How to Qualify and Choose a Hard Money Lender
Qualifying for hard money is less about you and more about the deal, but lenders still look at a few things. They want to see that you have a solid exit plan (a realistic sale price or refinance path), enough cash for the down payment and reserves, and ideally some track record — though many lenders will fund a first-time flipper with a strong deal and a bigger down payment. Your credit matters far less than it would at a bank, but a very low score can still raise your rate or points.

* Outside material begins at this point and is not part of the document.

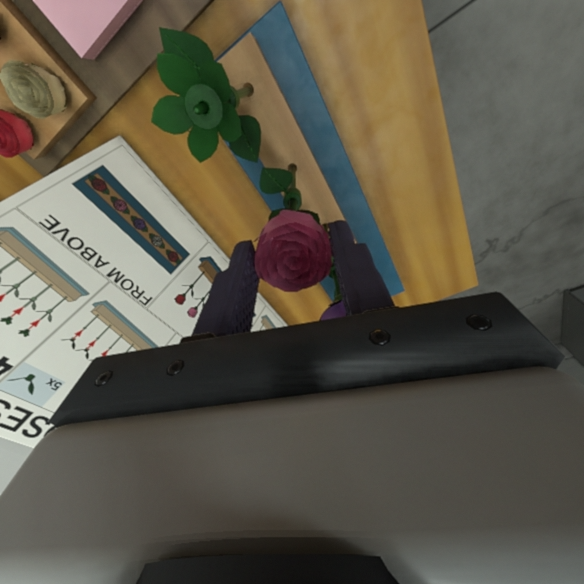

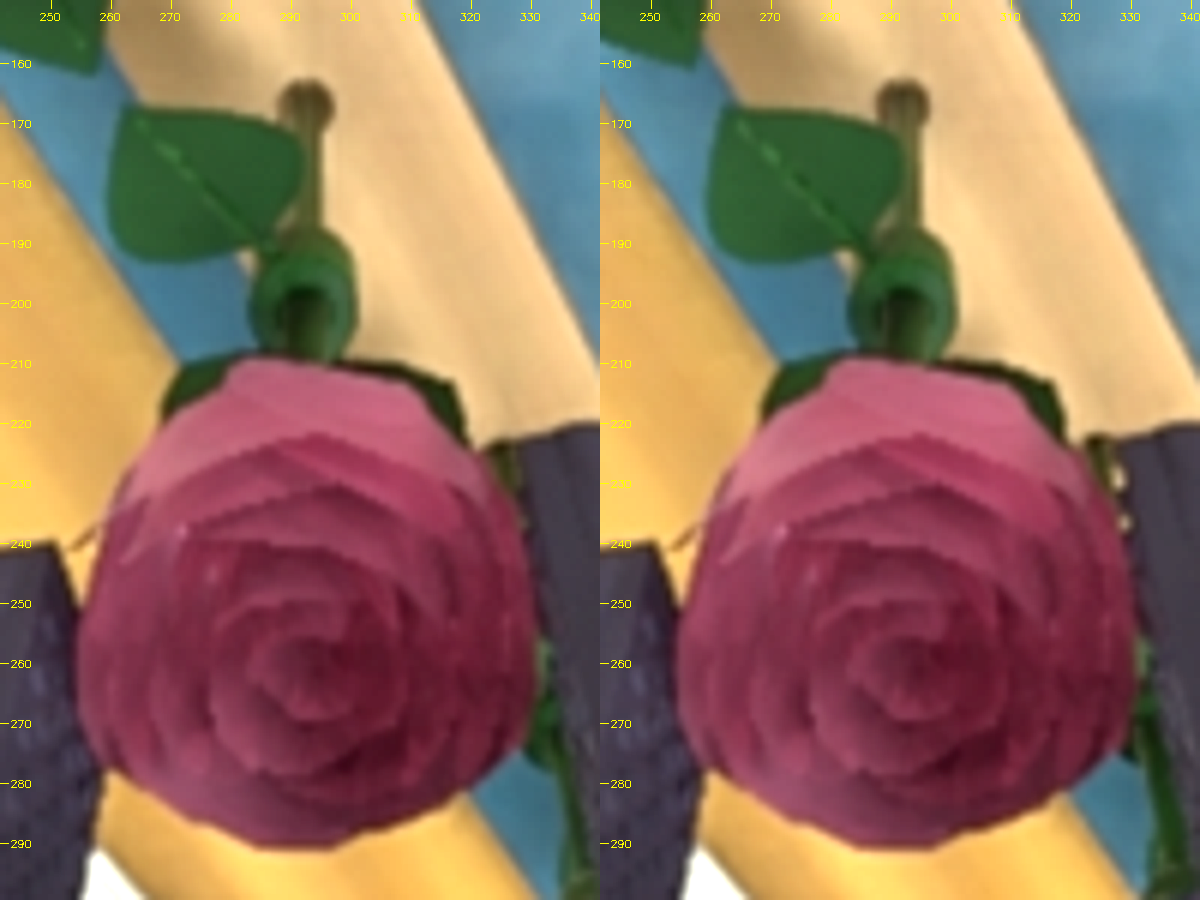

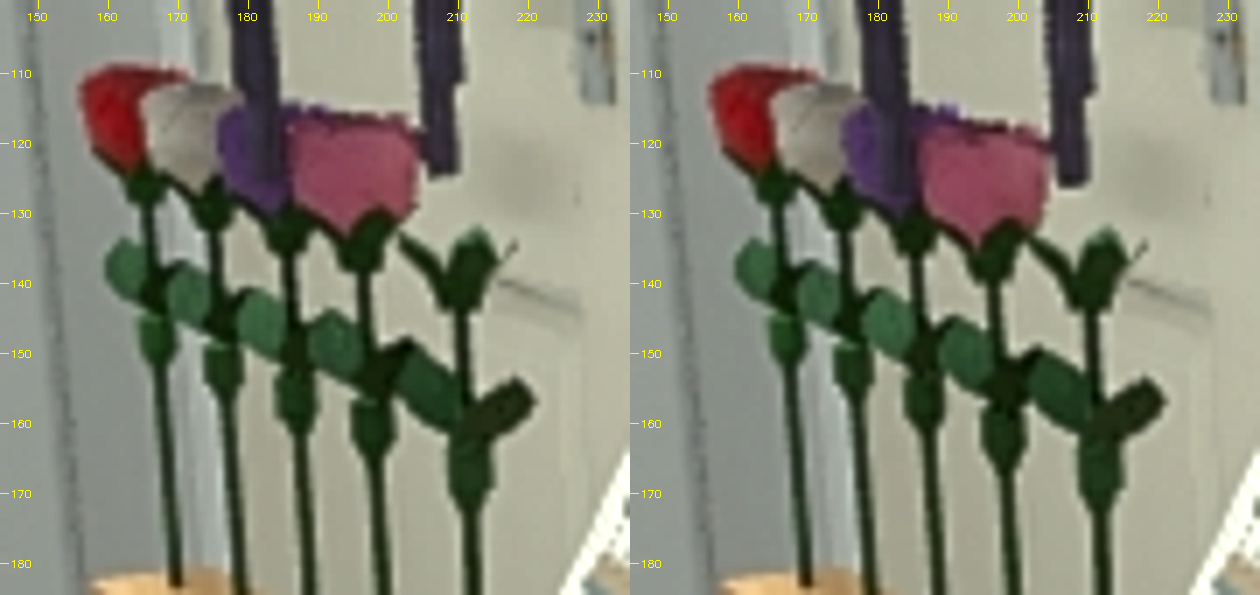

Choosing the right lender is where a lot of profit is won or lost. Run through this checklist before you commit:
- Total cost, not just the rate. Add up points, interest over your expected hold, and every junk fee (underwriting, draw, exit). Two lenders with the same rate can differ by thousands once points and fees are in.
- How they handle rehab draws. Most lenders release rehab funds in stages as work is completed, with an inspection each time. Slow draws can stall your project and your timeline — ask how fast they fund.

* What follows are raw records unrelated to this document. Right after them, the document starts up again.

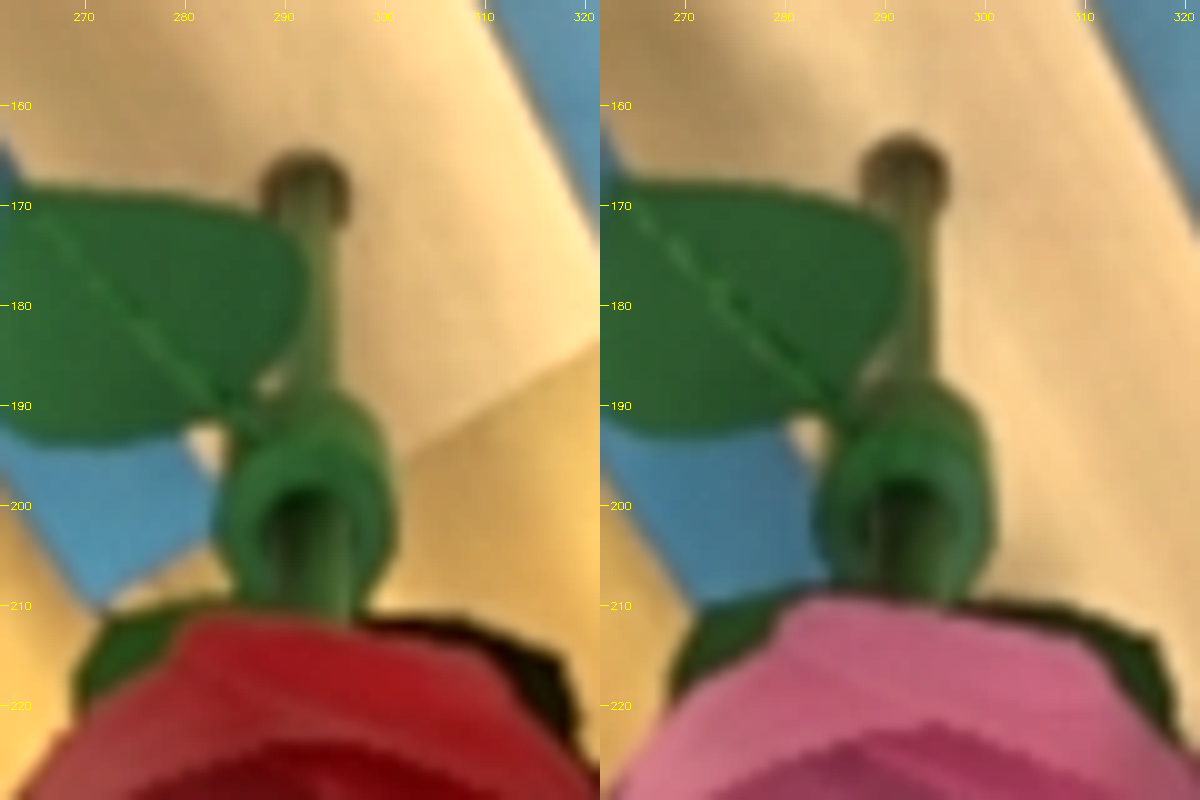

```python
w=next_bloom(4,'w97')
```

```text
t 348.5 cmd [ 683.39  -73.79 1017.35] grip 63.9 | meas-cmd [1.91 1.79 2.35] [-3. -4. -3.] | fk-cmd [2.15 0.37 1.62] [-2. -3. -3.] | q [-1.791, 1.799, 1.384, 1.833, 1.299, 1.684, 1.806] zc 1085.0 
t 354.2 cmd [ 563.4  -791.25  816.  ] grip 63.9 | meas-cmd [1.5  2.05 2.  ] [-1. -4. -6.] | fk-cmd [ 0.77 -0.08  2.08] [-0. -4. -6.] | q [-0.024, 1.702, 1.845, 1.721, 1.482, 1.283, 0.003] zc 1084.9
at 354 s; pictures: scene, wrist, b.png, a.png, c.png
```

- Speed and certainty of close. The whole point of hard money is closing fast. A lender that says yes but takes three weeks defeats the purpose.
- Prepayment terms and extensions. Confirm there's no prepayment penalty if you exit early, and ask what an extension costs if your project runs long — because some always do.
- Reputation. Hard money is relationship-driven. A reliable local lender you can call when a project hits a snag is worth more than a slightly cheaper online quote.
A Quick Deal-Math Example
Numbers make this concrete. Say you find a distressed house, buy it for $200,000 with a $50,000 rehab budget, and expect a $320,000 after-repair value. Your hard money lender funds 70% of ARV ($224,000) at 11% interest-only plus 3 points, on a 9-month term.
- Points: 3% of $224,000 = $6,720
- Interest: ~$2,053/month × 9 months ≈ $18,480
- Your cash in: roughly $26,000 (the gap above the loan) plus closing and holding costs
Financing alone eats about $25,000 here. If you sell at $320,000 and pay selling costs and the loan back, your profit has to clear all of that to make the deal worthwhile. This is exactly the kind of math our house flipping costs and profit guide walks through in full — and it's why experienced flippers obsess over their numbers before they ever make an offer.
Frequently Asked Questions
Q: How much does a hard money loan cost in 2026?
Expect interest rates of roughly 9% to 13%, usually interest-only, plus 1.5 to 4 points upfront (1 point = 1% of the loan). On a $300,000 loan at 3 points, that's $9,000 just to originate, before interest. There are often additional underwriting, draw, and exit fees. Hard money only makes sense when the deal's profit margin comfortably covers all of it.
Q: What's the difference between LTV and ARV in hard money lending?
LTV (loan-to-value) measures the loan against the property's current as-is value — lenders cap it around 65%–75%. ARV (after-repair value) is what the property will be worth once renovated, and many lenders size the loan against ARV (often up to 65%–70%), sometimes financing part of the rehab. ARV-based lending lets investors do more with less cash, but it hinges on an accurate after-repair valuation.
Q: Can I use a hard money loan to buy a rental I'll keep?
You can buy and renovate with one, but you shouldn't hold it long-term — the rates are far too high to carry for years. The standard play is to use hard money to acquire and rehab, then refinance into a long-term DSCR or conventional loan once the property is stabilized and rented. That's exactly the sequence behind the BRRRR strategy.
Q: Is hard money the same as a bridge loan?
They overlap but aren't identical. Both are short-term, but hard money is built around the deal (LTV/ARV) and often funds distressed properties and rehab, while a bridge loan typically spans a timing gap — like buying a new home before selling your old one — and assumes a standard-condition property with a clear near-term exit. Hard money is more common for flips; bridge loans for transitions.